Конечно. Мог бы и сам догадаться. Я не осмеливаюсь предположить, на что похожа МАТЬ. Так ли Эдуардо отличается от моего убийцы? Один раскладывает свою жену по банкам, сидит в тюрьме и останется там надолго. Второй отравляет жизнь сограждан гротескными изображениями своих видений, его носит на руках местная элита, и к тому же он трахает – слово вульгарно, но я на нем настаиваю – жену местного судебного чиновника. Если и есть подлинный художник, так это мой убийца. Он дошел до предела своих навязчивых идей, не притворяясь, ни на что не претендуя, не играя в светскость. Быть может, истинные художники те, но создают нечто уникальное, не сознавая этого.
– Чтобы отблагодарить его, я сочла необходимым сделать ему подарок, – произносит Эмильена. – Успокойся, ничего ценного. Пустяк, почти ничто.
– Ты хорошо поступила! – восклицаю я в приступе радости. – Что это?
– Художники – народ странный. Прямо дети. Он счел, что твое кресло выпадает из общего стиля гостиной и к тому же продавлено. Я не могла сделать ничего иного, как отдать его ему.
3. Третий допрос
– Сколько банок вы использовали? – спрашиваю я обвиняемого.
Он с легким удивлением смотрит на меня. Он явно не ожидал столь прозаического вопроса, заданного в лоб.
– Не помню. Те, что нашли полицейские. Штук двадцать.
– Полицейские нашли восемнадцать банок. Тело женщины не может уместиться в восемнадцати банках.
– Конечно, нет. Остальное я захоронил, как и раньше похоронил двух первых. То есть тех женщин.
– Почему банки из-под варенья?
– Если можно сказать, по эстетическим соображениям, господин следователь.
Я вглядываюсь в него. И он опять, похоже, не издевается надо мной. Мадам Жильбер склонилась над машинкой так низко, что я не могу видеть выражения её лица, мне остается судить о её чувствах по лихорадочному стаккато пальцев по клавиатуре.
– Вы находите это… красивым? – спрашиваю я.
Он слегка пожимает плечами. В кабинете сухо и жарко, в горле пересохло, но ему твидовый пиджак, похоже, не мешает. Он сидит, скрестив ноги, будто рассказывает врачу о легком недомогании.
– Под эстетическими соображениями я понимаю философскую концепцию, – тихо произносит он. – В этимологическом смысле, если вам будет угодно. Наука чувств.
– Чувств? – повторяю я в недоумении.
– Наверное, лучше было сказать ощущений. Ощущение полноты, которое испытываешь, к примеру, когда восстанавливаешь нарушенное равновесие. Такое в моей профессии случается часто. Деталь, которой не хватает до полного совершенства, до воцарения гармонии. В отношении Эстеллы эти восемнадцать банок являются частью равновесия.
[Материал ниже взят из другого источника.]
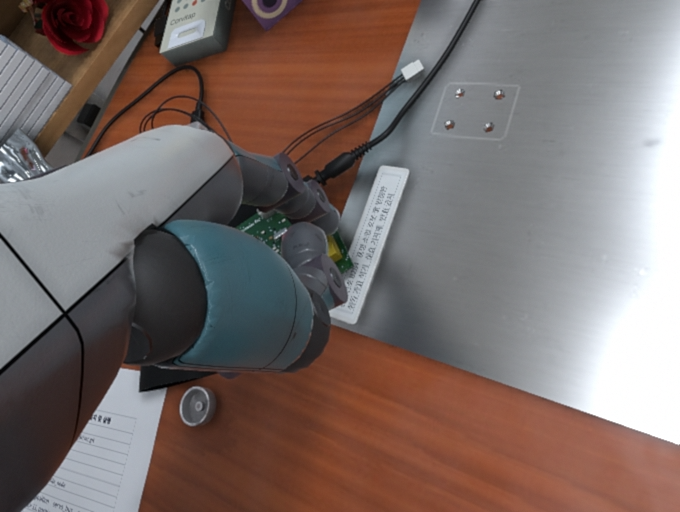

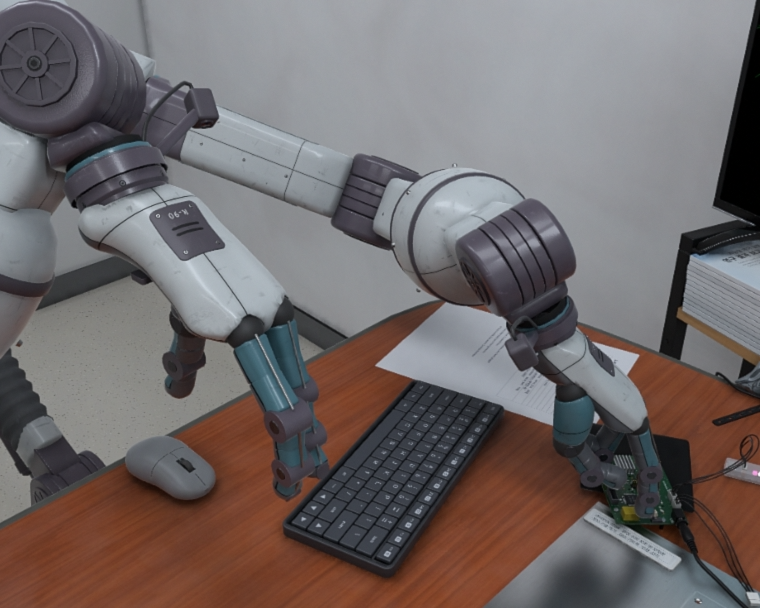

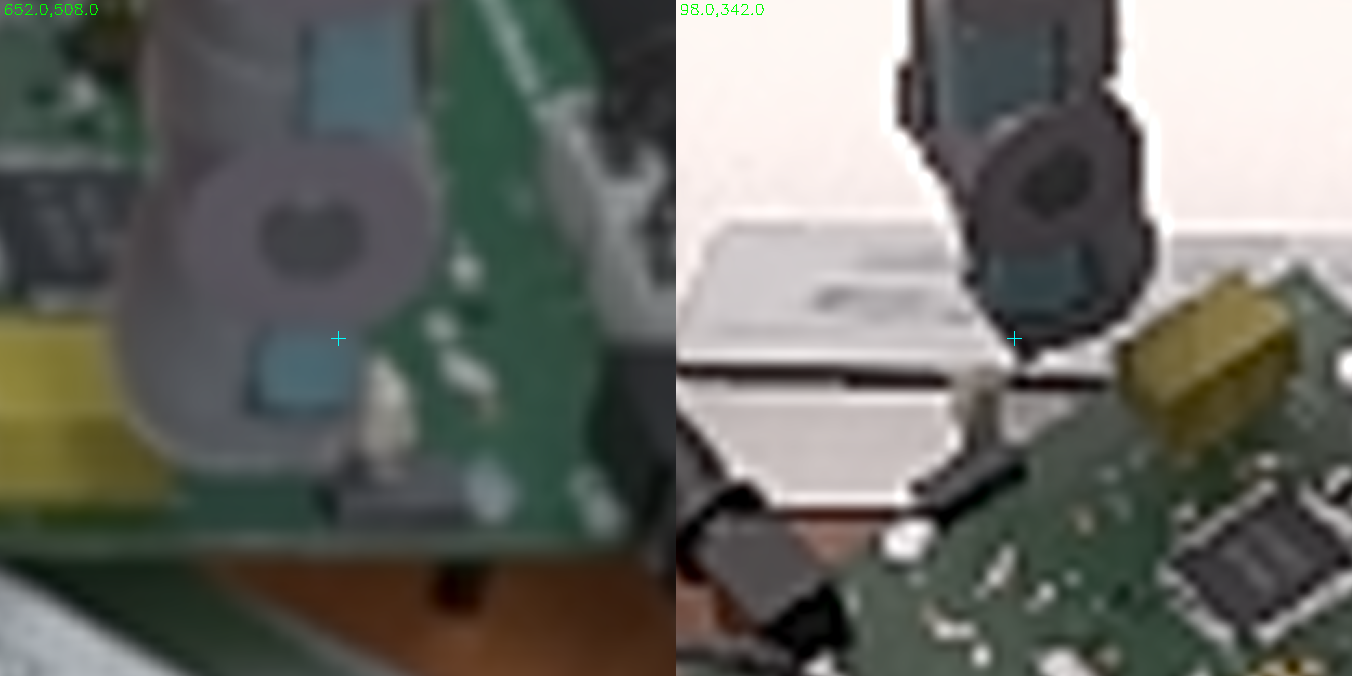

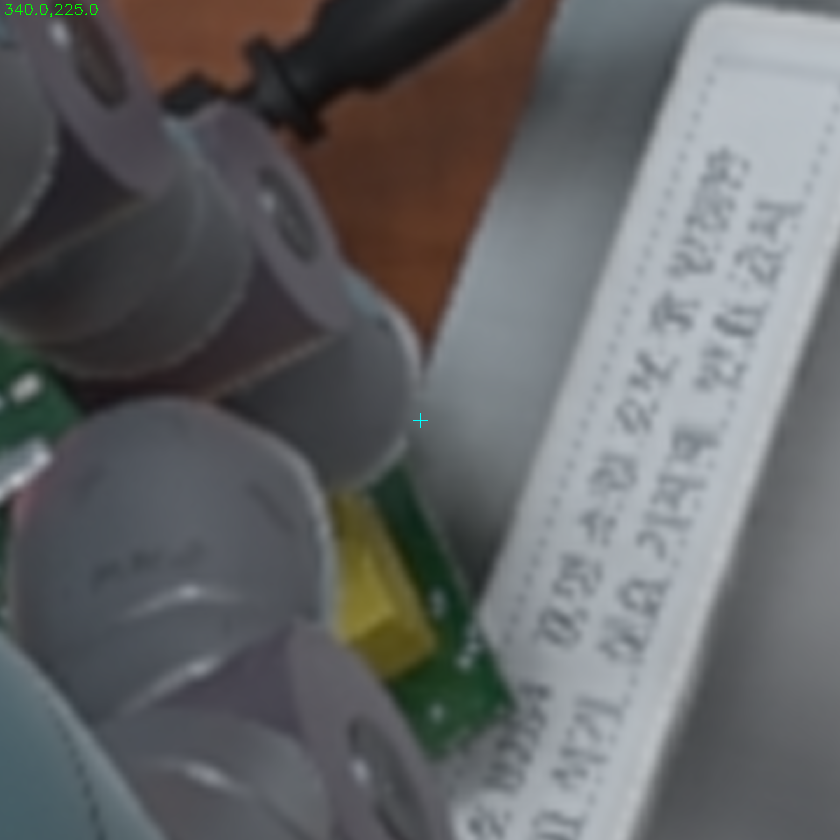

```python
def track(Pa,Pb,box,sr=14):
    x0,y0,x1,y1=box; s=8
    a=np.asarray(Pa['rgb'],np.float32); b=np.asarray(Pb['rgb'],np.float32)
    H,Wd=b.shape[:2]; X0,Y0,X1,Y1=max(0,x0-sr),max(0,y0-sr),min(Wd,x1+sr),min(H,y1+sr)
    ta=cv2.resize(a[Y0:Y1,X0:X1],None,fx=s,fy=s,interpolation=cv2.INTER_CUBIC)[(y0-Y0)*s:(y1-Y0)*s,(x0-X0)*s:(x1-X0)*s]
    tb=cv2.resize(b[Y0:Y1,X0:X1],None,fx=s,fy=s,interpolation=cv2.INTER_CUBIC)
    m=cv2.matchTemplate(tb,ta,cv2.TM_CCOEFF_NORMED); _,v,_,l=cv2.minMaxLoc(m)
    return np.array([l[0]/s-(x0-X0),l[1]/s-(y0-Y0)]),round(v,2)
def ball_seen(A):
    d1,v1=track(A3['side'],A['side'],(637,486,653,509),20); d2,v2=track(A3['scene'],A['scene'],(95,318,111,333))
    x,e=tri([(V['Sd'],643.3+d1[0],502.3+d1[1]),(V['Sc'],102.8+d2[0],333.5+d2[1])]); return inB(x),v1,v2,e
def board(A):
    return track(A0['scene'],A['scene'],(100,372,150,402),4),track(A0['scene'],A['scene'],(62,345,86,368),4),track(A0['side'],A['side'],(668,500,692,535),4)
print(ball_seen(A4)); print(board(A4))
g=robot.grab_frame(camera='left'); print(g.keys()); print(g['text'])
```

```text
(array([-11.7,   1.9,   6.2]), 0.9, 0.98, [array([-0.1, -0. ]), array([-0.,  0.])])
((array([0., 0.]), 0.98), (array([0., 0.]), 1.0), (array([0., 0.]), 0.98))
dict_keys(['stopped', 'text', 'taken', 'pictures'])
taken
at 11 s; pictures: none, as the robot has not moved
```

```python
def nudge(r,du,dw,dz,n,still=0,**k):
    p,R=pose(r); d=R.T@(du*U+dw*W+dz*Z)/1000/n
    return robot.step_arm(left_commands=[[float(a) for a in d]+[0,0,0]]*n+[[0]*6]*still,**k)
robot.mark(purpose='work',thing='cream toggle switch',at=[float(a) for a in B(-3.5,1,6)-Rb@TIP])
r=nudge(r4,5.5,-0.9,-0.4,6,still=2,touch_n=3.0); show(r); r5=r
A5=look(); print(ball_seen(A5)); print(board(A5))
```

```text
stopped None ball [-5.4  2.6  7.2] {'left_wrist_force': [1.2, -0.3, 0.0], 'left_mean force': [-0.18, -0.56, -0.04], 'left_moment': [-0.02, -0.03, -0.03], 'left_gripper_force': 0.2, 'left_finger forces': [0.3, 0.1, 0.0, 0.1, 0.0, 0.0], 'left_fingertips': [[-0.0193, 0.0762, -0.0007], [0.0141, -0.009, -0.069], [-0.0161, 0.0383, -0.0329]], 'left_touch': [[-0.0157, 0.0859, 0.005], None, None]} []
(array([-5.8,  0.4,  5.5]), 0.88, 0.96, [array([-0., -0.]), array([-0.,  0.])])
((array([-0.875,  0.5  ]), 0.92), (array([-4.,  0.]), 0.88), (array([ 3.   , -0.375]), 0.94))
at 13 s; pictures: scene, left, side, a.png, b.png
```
Я вдруг соображаю, что позволил увлечь себя дальше, чем хотел. Я подаю мадам Жильбер условный знак (хватаюсь за ухо и чешу кончик носа), чтобы она не заносила в протокол последний вопрос и ответ. В какой-то мере у меня возникает чувство (опять чувство…) понимания того, что он хотел сказать, но уверен, если это занести в протокол в виде вопроса и ответа или хуже того -в виде монолога, заявление обвиняемого может сойти за рассуждения сумасшедшего. А я все более и более сомневаюсь, что он сошел с ума.
– На сегодня достаточно, – говорю я.
Мне надо поразмыслить. Чем дальше, тем больше поведение обвиняемого кажется мне подозрительным, несмотря на его спонтанное признание. У меня возникает ощущение, что я погружаюсь в зыбучий песок.